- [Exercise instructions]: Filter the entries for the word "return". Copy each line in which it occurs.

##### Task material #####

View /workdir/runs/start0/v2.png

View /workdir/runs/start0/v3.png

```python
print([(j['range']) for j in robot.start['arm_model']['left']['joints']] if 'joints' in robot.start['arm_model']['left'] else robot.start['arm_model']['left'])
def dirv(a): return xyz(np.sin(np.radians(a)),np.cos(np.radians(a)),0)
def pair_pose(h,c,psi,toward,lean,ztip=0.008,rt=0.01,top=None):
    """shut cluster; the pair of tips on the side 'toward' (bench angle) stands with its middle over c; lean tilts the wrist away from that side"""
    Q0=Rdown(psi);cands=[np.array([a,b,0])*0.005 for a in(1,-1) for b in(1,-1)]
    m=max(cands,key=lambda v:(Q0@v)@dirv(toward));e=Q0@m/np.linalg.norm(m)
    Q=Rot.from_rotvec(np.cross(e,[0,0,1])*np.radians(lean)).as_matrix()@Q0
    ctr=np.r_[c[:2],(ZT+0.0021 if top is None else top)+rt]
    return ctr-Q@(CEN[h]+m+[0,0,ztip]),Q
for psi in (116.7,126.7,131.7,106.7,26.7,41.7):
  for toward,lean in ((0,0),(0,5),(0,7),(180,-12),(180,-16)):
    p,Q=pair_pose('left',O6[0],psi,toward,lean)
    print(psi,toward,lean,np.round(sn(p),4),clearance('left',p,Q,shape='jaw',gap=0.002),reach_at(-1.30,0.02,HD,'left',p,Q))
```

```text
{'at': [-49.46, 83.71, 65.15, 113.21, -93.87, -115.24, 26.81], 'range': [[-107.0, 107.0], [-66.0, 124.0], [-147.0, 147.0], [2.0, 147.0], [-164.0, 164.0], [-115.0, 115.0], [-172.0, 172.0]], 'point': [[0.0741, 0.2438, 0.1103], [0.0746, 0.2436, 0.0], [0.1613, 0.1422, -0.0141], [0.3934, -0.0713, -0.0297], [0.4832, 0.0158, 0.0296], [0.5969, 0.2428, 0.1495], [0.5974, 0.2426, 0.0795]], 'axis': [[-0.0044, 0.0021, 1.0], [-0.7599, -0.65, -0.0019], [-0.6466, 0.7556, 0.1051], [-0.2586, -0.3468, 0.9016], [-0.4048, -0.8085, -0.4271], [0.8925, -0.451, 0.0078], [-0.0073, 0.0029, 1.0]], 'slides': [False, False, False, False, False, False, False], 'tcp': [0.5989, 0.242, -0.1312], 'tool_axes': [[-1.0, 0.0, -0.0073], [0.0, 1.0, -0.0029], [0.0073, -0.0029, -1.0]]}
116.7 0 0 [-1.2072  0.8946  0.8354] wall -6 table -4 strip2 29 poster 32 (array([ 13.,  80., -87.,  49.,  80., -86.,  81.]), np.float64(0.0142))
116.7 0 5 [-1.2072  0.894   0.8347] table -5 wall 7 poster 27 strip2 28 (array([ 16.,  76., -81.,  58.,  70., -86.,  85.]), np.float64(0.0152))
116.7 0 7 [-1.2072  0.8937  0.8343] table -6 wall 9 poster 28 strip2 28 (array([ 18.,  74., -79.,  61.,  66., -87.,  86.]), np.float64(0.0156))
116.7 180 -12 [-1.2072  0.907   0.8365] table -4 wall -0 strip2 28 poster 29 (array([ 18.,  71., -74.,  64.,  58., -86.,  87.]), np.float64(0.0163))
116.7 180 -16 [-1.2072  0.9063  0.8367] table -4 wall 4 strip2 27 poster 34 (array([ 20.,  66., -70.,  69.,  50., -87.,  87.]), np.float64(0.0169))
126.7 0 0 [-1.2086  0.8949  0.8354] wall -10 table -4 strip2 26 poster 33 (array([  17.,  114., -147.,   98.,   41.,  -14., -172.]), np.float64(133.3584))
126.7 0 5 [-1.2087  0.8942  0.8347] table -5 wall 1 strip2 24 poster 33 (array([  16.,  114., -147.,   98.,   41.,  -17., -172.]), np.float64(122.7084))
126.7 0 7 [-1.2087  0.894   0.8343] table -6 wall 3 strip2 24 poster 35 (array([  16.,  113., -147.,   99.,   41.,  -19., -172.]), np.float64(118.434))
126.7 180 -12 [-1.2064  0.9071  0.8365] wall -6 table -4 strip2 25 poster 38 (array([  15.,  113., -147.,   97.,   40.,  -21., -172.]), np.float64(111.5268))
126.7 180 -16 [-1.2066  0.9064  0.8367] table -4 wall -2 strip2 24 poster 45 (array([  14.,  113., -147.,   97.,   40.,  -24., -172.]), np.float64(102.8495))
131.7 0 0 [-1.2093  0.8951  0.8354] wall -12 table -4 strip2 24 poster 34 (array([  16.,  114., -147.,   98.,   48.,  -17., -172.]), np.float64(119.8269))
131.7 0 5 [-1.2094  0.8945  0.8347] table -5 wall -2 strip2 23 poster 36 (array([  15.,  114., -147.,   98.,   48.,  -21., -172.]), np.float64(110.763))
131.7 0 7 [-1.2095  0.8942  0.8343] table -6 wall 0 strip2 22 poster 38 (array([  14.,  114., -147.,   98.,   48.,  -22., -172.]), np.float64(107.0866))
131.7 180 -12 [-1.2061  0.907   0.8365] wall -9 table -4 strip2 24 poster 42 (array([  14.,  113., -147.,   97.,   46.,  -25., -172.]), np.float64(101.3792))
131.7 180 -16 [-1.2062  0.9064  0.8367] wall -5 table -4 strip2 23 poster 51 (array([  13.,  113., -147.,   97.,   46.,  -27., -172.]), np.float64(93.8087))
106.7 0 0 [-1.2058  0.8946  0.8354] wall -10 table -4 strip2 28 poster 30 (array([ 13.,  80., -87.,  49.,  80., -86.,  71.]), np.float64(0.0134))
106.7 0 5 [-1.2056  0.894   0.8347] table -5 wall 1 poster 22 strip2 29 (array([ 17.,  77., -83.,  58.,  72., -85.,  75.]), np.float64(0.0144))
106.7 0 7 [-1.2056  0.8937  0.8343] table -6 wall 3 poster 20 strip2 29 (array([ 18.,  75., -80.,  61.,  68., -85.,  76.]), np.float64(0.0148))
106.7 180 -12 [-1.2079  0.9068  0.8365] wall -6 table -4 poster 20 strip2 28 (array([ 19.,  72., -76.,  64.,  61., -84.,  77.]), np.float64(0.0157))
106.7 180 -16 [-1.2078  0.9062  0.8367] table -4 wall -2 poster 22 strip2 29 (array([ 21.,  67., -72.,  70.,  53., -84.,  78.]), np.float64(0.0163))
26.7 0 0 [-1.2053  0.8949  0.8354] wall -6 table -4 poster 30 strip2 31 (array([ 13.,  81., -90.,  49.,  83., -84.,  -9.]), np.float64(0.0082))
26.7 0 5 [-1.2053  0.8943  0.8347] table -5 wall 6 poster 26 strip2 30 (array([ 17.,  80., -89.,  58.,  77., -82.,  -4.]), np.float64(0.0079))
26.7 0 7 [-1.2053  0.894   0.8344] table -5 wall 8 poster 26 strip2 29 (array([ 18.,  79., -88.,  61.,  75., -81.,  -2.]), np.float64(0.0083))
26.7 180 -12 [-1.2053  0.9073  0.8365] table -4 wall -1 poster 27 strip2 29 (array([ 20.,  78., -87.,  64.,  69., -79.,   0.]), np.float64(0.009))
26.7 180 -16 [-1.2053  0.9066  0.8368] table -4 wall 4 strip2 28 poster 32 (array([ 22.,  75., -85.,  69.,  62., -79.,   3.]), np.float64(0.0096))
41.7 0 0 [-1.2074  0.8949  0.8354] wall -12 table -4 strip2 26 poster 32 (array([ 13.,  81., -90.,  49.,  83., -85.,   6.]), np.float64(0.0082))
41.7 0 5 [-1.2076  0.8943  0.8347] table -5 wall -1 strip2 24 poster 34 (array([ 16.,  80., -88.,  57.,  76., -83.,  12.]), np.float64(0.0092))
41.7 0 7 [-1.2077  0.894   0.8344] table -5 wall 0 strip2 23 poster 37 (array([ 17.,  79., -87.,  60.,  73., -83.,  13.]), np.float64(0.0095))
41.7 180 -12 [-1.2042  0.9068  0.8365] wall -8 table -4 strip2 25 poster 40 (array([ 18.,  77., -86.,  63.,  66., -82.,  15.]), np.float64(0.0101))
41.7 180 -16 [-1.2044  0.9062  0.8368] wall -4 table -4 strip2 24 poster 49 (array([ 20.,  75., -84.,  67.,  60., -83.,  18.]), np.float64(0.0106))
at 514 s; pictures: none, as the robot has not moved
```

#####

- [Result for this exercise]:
def dirv(a): return xyz(np.sin(np.radians(a)),np.cos(np.radians(a)),0)
    return ctr-Q@(CEN[h]+m+[0,0,ztip]),Q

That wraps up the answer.